A boat goes 24 km upstream and 28 km downstream in 6 hrs. It goes 30 km upstream and 21 km downstream in 6 1/2 hrs. Find the speed of the boat in still water and also speed of the stream.
Answers
Upstream speed is 6 Km/hr
Downstream speed is 14 Km/hr
Speed of boat = 10 Km/hr
Speed of stream = 4 Km/hr
Step-by-step explanation:
Let speed of boat in still water = x km/hr
Let speed of stream = y km/hr
So Upstream speed = (x - y) km/hr
Downstream speed = (x + y) km/hr.
Let 1/x-y = u and 1/x+y = v
Given:
Distance / speed = time.
So 24/x-y + 28/x+y = 6
24u + 28v = 6
Dividing by 2, we get 12u + 14v = 3 -------(1)
30/x-y + 21/x+y = 13/2
30u + 21v = 13/2
60u + 42v = 13 ------------(2)
(1) * 5, we get 60u + 70v = 15 --------(3)
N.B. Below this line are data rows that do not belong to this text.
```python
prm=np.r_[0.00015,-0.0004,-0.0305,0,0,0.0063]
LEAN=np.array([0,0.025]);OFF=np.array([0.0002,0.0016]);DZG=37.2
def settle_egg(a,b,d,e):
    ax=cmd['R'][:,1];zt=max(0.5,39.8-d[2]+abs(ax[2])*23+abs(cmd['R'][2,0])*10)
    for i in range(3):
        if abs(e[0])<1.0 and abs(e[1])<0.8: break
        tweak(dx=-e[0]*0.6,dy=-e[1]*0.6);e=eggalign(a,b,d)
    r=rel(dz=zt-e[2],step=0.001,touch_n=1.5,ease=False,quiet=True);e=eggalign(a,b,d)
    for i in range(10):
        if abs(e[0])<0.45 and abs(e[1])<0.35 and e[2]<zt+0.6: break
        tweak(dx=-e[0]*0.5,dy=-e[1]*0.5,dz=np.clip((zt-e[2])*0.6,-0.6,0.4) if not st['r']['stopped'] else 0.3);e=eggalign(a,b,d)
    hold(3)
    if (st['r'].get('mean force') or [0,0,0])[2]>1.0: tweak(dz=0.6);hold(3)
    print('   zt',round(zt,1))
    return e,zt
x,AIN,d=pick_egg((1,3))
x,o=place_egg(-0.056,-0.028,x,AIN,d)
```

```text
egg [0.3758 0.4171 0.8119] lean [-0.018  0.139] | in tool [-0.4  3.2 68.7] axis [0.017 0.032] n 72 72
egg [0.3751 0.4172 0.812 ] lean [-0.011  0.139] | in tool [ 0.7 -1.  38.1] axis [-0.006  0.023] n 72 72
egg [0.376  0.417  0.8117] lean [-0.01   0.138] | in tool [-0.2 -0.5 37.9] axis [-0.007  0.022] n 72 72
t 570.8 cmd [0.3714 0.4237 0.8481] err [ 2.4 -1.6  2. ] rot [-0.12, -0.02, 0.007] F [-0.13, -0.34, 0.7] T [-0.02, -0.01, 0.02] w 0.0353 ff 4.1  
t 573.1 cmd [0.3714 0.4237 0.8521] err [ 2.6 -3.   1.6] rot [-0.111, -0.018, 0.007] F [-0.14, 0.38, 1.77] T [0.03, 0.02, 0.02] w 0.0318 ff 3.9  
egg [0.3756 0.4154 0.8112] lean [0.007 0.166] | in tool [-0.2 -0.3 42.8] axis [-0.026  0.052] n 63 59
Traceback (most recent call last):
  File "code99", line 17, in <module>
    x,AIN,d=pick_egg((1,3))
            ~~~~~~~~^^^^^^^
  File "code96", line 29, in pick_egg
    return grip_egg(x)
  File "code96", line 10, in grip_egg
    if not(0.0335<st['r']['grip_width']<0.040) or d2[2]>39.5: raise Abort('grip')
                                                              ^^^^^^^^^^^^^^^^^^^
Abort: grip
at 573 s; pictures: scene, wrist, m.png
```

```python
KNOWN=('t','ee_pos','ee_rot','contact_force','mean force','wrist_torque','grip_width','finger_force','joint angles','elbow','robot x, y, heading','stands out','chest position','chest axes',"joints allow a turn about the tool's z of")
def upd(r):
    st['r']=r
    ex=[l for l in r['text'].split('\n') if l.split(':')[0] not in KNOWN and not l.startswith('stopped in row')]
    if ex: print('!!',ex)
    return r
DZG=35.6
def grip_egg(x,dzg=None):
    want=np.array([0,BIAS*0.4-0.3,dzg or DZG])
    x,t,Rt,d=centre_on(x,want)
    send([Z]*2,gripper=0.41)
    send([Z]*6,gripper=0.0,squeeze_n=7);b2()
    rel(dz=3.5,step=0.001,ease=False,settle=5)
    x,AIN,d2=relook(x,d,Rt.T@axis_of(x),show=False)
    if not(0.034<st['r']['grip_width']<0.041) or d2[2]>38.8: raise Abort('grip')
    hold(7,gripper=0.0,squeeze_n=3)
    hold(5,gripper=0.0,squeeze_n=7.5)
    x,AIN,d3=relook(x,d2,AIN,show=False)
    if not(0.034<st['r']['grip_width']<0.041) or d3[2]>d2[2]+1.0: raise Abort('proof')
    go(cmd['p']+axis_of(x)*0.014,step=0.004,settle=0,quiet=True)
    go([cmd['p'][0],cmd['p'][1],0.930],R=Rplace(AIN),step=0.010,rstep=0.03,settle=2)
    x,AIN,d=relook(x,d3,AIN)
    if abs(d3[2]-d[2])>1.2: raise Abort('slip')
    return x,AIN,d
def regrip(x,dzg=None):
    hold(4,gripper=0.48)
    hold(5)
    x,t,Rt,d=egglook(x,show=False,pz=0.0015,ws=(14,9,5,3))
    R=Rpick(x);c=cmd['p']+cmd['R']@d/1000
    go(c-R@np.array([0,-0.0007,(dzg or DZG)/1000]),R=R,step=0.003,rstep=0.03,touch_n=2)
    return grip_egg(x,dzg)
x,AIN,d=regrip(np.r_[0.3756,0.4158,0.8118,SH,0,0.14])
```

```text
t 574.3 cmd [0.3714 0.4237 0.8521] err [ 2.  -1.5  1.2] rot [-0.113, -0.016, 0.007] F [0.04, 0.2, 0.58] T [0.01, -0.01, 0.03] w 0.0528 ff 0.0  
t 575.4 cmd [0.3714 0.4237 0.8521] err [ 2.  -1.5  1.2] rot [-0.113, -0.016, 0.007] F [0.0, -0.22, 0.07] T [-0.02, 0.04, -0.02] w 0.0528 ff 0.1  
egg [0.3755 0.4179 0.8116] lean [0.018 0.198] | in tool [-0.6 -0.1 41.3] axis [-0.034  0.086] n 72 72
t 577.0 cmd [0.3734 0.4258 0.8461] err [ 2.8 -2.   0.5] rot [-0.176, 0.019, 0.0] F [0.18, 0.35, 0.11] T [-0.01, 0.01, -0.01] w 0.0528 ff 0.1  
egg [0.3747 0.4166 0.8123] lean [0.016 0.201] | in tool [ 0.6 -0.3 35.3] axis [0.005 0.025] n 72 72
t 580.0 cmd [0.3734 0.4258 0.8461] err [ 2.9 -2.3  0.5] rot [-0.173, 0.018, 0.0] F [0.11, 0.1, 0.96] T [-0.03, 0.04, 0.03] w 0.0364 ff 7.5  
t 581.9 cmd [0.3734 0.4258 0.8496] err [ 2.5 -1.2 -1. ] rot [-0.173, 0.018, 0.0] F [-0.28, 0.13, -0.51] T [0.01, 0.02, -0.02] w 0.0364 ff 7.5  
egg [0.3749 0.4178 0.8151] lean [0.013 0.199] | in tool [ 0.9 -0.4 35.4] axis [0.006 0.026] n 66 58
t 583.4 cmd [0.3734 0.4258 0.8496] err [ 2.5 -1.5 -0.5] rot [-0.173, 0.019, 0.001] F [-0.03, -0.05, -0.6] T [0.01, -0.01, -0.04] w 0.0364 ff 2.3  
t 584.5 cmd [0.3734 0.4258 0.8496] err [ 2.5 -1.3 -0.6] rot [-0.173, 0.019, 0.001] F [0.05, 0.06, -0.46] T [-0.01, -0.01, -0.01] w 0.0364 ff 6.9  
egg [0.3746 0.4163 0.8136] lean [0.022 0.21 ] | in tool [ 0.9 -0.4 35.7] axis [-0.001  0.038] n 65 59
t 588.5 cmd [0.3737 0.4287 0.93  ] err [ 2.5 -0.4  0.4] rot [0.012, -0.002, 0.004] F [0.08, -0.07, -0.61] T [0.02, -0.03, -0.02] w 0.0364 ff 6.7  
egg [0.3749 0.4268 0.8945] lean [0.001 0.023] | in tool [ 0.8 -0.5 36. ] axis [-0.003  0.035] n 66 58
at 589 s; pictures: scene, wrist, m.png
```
Substracting (3) from (2), we get: -28v = -2
therefore v = 1/14
Substituting in equation 1, we get 12u + 1 = 3
Therefore u = 1/6
u = 1/x-y = 1/6. Therefore x-y = 6. -------(4)
So upstream speed is 6 Km/hr
v = 1/x+y = 1/14. Therefore x+y = 14. ----------(5)
So downstream speed is 14 Km/hr
Adding 4 & 5, 2x = 20. Therefore x = 10. Speed of boat = 10 Km/hr.
Substituting x = 10 in (4), we get 10 - y = 6, therefore y = 4. Speed of stream = 4 Km/hr.